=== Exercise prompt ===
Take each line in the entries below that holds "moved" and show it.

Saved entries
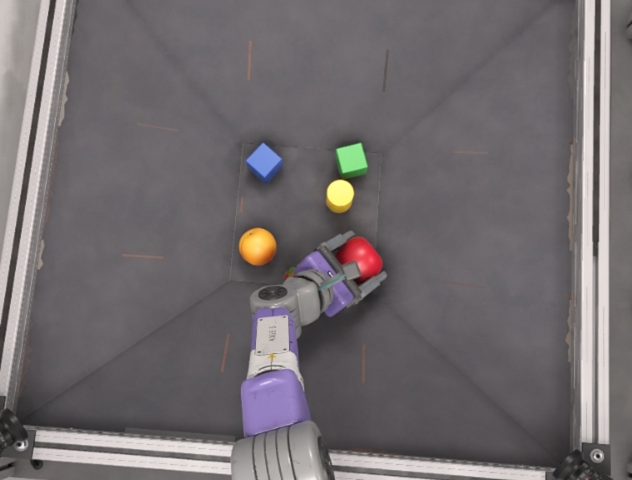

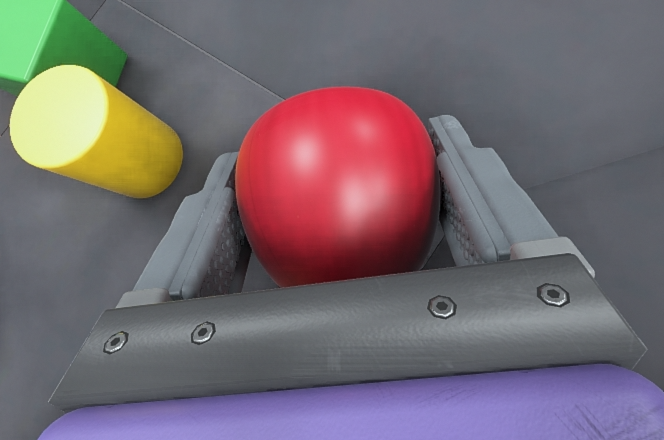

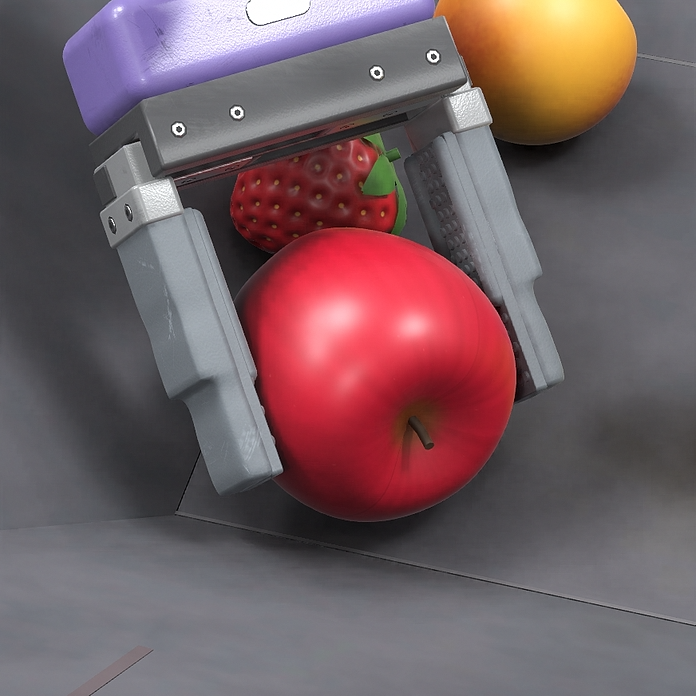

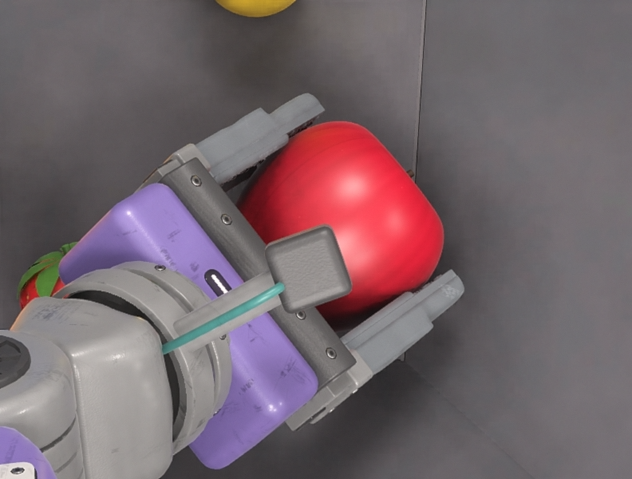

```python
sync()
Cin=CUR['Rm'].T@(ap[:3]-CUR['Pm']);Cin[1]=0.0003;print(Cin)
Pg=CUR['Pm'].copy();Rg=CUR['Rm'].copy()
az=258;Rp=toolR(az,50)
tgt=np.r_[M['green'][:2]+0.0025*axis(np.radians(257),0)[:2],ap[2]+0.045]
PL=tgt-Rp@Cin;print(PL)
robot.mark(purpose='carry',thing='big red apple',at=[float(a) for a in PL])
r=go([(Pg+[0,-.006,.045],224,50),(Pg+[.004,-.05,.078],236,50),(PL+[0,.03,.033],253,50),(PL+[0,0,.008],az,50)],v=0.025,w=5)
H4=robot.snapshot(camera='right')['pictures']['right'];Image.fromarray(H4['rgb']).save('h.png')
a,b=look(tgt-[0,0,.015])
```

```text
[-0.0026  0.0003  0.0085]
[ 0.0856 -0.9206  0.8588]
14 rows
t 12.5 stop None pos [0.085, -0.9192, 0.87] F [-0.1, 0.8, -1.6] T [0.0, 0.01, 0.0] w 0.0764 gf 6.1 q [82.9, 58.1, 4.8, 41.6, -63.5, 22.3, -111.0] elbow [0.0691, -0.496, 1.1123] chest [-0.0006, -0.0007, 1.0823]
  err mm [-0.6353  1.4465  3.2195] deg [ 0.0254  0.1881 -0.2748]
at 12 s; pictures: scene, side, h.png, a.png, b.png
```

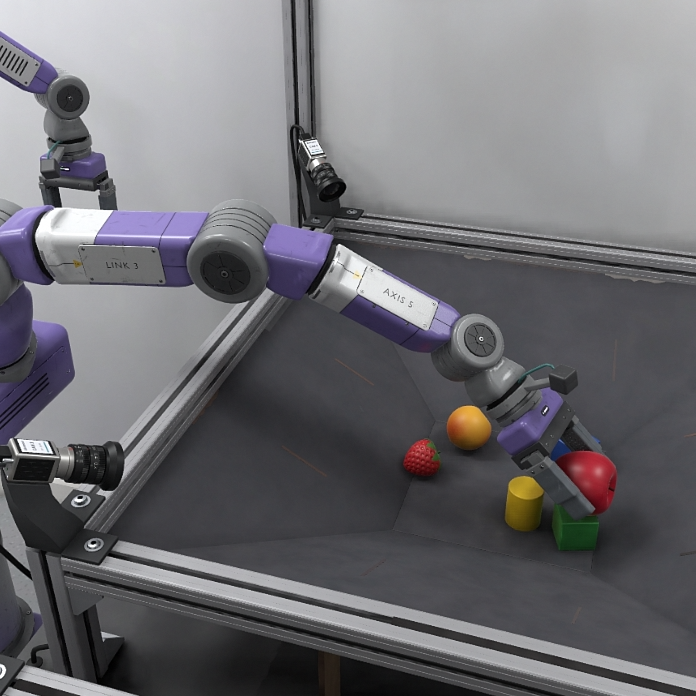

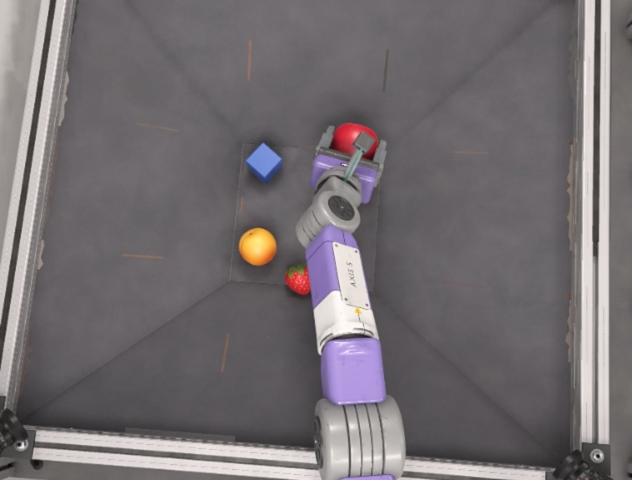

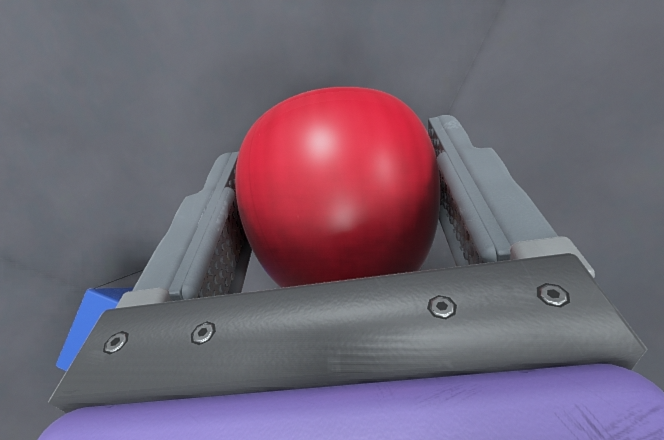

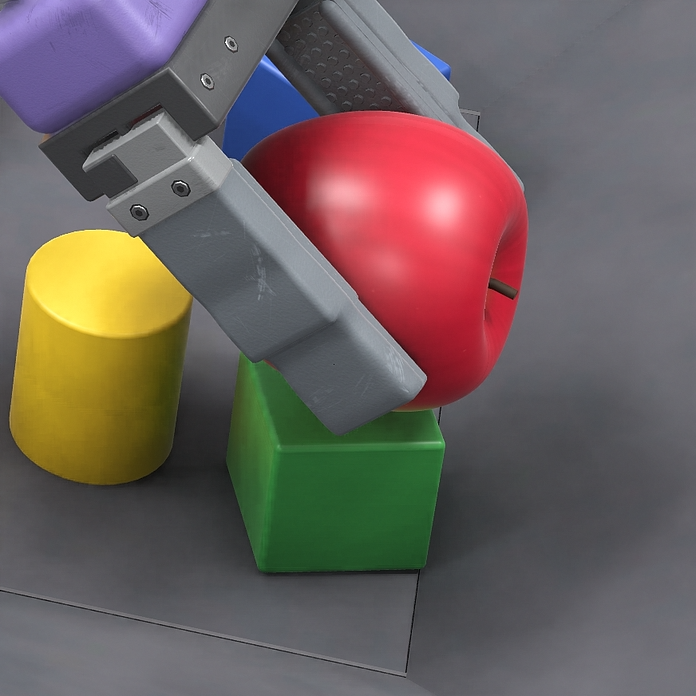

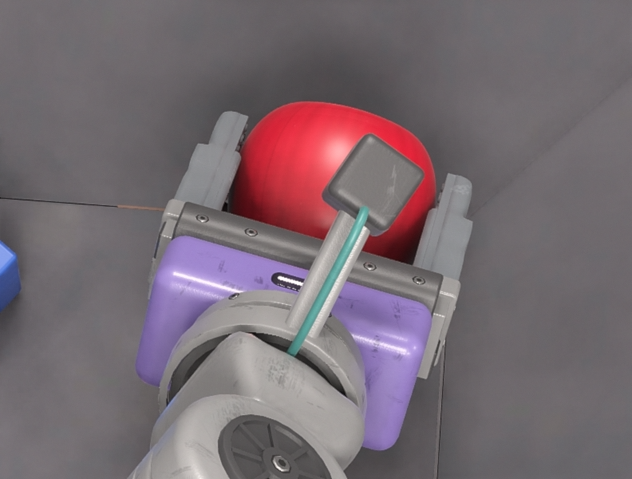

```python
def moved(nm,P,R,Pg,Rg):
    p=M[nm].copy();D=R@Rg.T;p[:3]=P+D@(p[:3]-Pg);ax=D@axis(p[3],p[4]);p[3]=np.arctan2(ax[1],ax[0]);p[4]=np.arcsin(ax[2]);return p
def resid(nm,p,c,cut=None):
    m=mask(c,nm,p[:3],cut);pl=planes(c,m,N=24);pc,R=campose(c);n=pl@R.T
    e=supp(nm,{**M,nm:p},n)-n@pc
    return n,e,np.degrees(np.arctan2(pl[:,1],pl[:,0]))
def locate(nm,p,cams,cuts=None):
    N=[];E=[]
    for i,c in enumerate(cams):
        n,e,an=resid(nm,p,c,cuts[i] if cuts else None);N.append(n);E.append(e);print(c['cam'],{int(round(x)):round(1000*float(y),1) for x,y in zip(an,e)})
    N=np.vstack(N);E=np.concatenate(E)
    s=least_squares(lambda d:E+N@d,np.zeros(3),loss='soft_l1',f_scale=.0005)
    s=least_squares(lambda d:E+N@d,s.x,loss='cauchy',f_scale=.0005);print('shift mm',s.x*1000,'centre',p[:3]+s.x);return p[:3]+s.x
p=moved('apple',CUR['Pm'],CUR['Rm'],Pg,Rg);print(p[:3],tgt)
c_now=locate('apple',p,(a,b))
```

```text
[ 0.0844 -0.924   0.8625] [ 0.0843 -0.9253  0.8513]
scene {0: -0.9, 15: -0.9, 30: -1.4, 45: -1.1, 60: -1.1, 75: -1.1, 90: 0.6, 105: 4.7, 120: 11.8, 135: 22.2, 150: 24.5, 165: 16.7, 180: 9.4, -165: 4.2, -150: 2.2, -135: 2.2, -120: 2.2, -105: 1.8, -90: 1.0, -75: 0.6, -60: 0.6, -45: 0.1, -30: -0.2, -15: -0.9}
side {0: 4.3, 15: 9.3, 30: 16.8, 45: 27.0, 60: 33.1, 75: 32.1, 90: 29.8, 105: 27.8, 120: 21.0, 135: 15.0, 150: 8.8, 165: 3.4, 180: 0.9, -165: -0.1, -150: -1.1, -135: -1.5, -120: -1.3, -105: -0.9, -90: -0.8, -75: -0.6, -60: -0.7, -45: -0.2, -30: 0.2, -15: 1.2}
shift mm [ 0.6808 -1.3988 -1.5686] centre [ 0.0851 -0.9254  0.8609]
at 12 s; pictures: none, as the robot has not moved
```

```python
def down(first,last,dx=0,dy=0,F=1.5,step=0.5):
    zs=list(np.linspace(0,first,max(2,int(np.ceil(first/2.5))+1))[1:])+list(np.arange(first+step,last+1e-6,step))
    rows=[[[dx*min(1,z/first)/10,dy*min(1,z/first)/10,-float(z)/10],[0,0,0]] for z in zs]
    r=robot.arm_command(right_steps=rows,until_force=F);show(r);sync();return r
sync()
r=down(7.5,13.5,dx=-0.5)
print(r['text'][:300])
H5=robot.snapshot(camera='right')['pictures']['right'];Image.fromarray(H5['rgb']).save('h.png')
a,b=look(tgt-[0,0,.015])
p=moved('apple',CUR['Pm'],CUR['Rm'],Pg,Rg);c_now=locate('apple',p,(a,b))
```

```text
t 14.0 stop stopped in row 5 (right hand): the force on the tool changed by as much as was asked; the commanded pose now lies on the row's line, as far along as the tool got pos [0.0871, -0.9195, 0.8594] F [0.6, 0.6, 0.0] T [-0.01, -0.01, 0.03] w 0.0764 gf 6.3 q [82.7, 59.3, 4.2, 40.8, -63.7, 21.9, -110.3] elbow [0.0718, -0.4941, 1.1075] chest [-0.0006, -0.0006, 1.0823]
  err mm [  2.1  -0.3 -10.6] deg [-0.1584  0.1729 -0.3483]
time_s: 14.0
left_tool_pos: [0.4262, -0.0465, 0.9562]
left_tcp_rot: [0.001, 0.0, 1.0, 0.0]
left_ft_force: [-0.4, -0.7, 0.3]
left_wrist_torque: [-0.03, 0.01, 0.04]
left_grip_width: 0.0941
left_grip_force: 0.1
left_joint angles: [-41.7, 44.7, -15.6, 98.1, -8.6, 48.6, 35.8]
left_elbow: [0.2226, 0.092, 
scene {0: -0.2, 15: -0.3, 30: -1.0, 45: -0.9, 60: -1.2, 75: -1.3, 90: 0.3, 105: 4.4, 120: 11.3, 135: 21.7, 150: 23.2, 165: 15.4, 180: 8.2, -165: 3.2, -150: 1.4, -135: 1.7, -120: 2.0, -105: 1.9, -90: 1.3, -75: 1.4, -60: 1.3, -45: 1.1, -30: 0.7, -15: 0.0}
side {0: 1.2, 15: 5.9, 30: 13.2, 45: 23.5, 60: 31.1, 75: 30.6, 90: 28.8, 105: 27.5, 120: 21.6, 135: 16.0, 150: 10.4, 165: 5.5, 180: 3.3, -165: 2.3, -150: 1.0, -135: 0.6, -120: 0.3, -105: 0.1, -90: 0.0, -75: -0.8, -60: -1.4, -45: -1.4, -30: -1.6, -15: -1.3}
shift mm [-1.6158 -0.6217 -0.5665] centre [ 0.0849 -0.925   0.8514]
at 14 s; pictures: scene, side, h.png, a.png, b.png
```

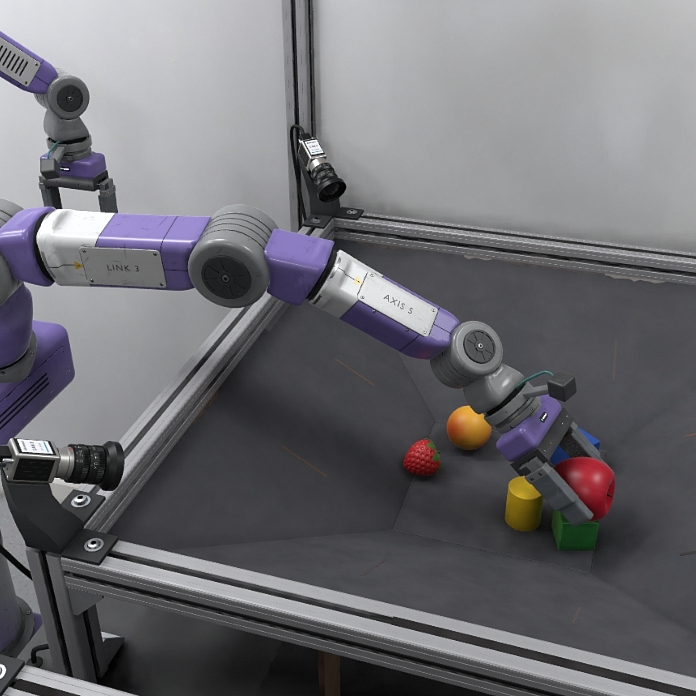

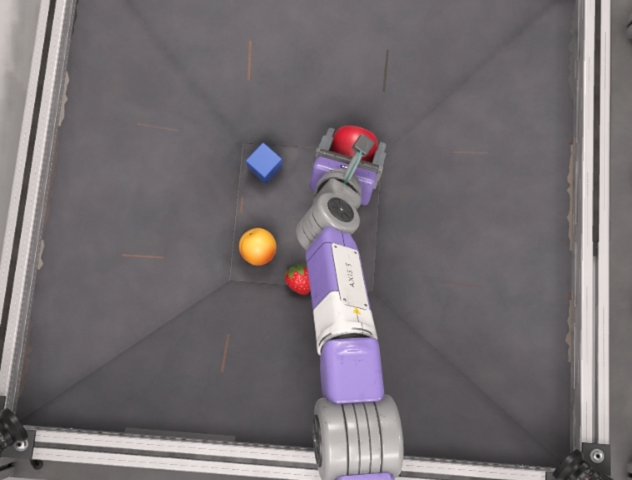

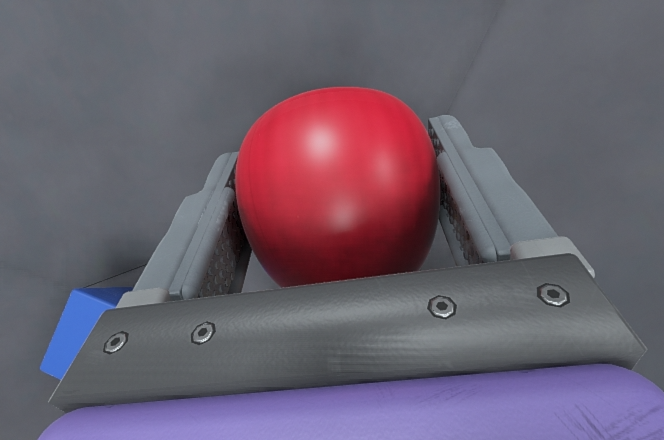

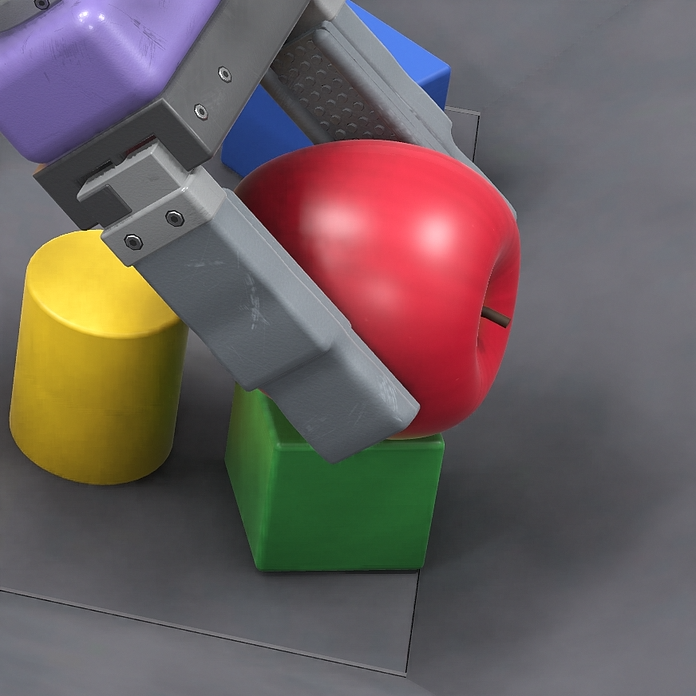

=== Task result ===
def moved(nm,P,R,Pg,Rg):
p=moved('apple',CUR['Pm'],CUR['Rm'],Pg,Rg);print(p[:3],tgt)
at 12 s; pictures: none, as the robot has not moved
p=moved('apple',CUR['Pm'],CUR['Rm'],Pg,Rg);c_now=locate('apple',p,(a,b))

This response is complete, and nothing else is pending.